O Brasil compete com países como o México, na América Latina, na busca por novos centros de produção deflagrada pela pandemia. No mundo, nossos concorrentes são ainda mais abrangentes, com lugar garantido para Índia, Vietnã e outros países do Sudeste Asiático. “Os países mais bem posicionados em geral têm mão de obra com boa formação, infraestrutura adequada e um ambiente favorável aos negócios”, diz Köse. Nesse aspecto, o Brasil precisa melhorar: destina pouco mais de 1% do PIB à área de pesquisa e desenvolvimento, abaixo dos maiores exportadores, e vem tendo resultados pífios em testes globais, como o Programa Internacional da Avaliação de Estudantes (Pisa).

Internalizar mais a produção de insumos essenciais e se preparar para interrupções das cadeias de suprimentos não é para qualquer um. Atrair a atenção de países interessados em diversificar a cadeia de fornecedores também não é uma missão trivial. Estabilidade política, reformas econômicas, atenção a pautas que ganharam peso com a crise, como a sustentabilidade, também contam. Ganharão aqueles que entenderem as novas regras do jogo.

PRONTOS PARA NOVOS RISCOS

Os países precisam diversificar seus fornecedores e se preparar para novas crises, segundo especialista em cadeias globais | Carla Aranha

Jeffrey Schott: política para a produção local de insumos essenciais | Divulgação (Divulgação/Divulgação)

 

O economista americano Jeffrey Schott, pesquisador do Instituto Peterson, em Washington, e autor de mais de dez livros sobre políticas de comércio internacionais, vem observando com atenção a reação dos países às disrupções do comércio global causadas pela pandemia. Ele falou à EXAME sobre os ensinamentos da crise atual.

O que deve mudar nas cadeias globais de suprimentos por causa da crise do coronavírus?

Ficou clara a necessidade de fortalecer sistemas de compras com mais países, em vez de depender de um único país para ter acesso a insumos essenciais, como princípios ativos de remédios e produtos químicos. Países como o Japão estão internalizando a produção de algumas matérias-primas, e o mesmo deverá ser observado em outros países.

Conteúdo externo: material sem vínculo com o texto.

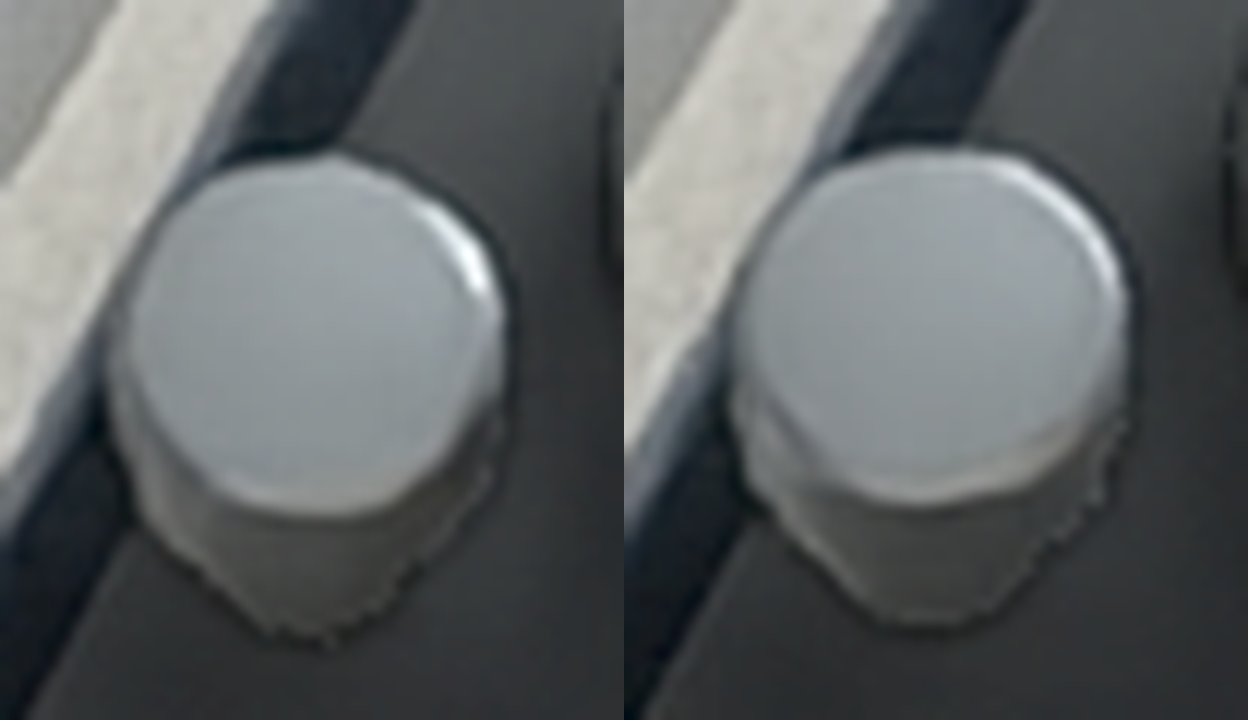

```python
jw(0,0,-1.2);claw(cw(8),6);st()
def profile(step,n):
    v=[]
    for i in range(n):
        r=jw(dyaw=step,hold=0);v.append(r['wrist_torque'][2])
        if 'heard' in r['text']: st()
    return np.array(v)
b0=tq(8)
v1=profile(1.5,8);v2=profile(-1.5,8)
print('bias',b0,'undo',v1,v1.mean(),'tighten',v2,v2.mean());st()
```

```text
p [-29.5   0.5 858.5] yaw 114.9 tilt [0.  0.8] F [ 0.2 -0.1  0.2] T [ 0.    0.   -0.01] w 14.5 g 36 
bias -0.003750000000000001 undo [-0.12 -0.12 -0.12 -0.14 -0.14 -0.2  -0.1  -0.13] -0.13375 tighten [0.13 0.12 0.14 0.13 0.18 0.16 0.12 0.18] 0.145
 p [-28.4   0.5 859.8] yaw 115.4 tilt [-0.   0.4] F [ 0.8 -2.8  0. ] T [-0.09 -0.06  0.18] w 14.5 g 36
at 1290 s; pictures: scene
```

Os países desenvolvidos já vinham incentivando a produção local de produtos básicos para reduzir a dependência de poucos fornecedores mundiais?

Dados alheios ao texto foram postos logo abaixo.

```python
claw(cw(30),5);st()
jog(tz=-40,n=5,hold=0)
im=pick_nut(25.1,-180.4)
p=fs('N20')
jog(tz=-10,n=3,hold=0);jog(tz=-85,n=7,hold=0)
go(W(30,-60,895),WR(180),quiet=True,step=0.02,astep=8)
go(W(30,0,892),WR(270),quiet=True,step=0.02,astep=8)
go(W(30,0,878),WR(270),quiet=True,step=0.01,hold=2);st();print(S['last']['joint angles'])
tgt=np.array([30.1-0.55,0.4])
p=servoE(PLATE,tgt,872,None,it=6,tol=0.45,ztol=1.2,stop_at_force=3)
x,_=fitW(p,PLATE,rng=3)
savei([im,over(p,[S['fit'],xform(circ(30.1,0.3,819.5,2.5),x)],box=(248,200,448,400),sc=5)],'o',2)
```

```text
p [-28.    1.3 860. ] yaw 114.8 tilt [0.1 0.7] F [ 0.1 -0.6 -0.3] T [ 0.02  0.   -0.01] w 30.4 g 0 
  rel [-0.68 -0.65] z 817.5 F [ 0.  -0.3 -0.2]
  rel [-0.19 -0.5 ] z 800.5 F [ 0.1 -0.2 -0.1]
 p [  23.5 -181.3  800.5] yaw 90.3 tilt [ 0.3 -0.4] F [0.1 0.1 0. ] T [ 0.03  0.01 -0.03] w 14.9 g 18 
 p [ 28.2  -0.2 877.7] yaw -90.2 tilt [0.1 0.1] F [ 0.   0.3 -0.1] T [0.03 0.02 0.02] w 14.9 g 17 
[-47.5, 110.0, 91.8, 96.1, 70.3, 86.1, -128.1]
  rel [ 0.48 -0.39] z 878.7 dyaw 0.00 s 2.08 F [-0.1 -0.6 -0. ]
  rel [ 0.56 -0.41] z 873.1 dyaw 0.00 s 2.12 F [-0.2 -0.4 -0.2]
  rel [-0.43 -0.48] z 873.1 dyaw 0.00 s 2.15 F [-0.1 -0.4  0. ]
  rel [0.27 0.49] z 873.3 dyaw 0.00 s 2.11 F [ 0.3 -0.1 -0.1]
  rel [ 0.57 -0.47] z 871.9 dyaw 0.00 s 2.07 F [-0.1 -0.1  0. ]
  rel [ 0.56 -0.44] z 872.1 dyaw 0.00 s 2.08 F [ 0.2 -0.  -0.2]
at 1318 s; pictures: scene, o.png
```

Sim. Há diversos exemplos, que vão da Austrália à Alemanha, de uma preocupação crescente com essa dependência. Esses países já estavam fazendo investimentos significativos em inovação e na automação do parque industrial para fabricar artigos a custos mais baixos
e com qualidade.

Mas, ainda assim, os produtos chineses não são mais baratos?

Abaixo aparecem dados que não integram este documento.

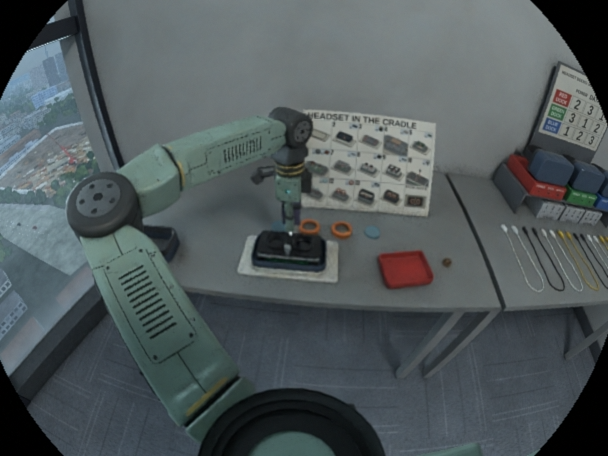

São e provavelmente vão continuar sendo. Não se trata de deixar de comprar da China, mas de criar visões de longo prazo para fortalecer a produção local de produtos que não podem faltar. O coronavírus intensificou esse processo porque deixou muitos países à míngua em relação a respiradores e outros produtos da área médica.

Ao mesmo tempo, existe uma tendência de diversificar os fornecedores globais?

Sem dúvida. A questão do preço é importante, mas de nada adianta ter um fornecedor com um preço maravilhoso se você não tem acesso a ele por algum motivo. A humanidade não está livre de novos riscos, como fenômenos climáticos e até novas doenças. Precisamos nos preparar para isso.